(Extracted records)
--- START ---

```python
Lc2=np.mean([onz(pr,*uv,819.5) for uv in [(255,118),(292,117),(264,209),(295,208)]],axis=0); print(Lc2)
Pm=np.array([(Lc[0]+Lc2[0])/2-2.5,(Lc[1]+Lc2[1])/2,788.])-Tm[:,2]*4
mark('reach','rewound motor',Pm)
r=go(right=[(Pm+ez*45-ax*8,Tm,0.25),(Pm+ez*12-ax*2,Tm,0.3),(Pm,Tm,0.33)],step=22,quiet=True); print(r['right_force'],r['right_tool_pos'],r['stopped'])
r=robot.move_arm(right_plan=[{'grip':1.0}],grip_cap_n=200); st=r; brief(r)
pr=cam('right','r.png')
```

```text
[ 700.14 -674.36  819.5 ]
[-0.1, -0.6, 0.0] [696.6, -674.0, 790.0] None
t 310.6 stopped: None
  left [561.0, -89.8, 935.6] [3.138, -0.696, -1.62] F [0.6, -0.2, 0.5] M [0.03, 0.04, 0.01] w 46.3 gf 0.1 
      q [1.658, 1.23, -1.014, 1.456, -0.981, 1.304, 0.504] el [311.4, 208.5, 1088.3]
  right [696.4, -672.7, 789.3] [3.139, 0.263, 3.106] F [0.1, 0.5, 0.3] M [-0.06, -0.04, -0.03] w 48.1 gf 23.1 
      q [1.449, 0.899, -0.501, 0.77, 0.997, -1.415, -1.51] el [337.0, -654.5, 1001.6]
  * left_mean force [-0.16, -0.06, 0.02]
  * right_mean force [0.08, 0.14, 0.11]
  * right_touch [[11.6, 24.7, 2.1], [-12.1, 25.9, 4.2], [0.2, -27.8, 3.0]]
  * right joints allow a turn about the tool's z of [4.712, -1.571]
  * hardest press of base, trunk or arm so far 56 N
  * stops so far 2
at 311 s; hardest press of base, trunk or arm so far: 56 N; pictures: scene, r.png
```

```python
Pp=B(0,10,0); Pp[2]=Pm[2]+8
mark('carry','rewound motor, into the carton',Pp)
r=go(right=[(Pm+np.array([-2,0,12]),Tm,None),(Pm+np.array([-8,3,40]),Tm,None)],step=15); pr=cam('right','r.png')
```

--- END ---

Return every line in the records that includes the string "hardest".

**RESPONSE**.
  * hardest press of base, trunk or arm so far 56 N
at 311 s; hardest press of base, trunk or arm so far: 56 N; pictures: scene, r.png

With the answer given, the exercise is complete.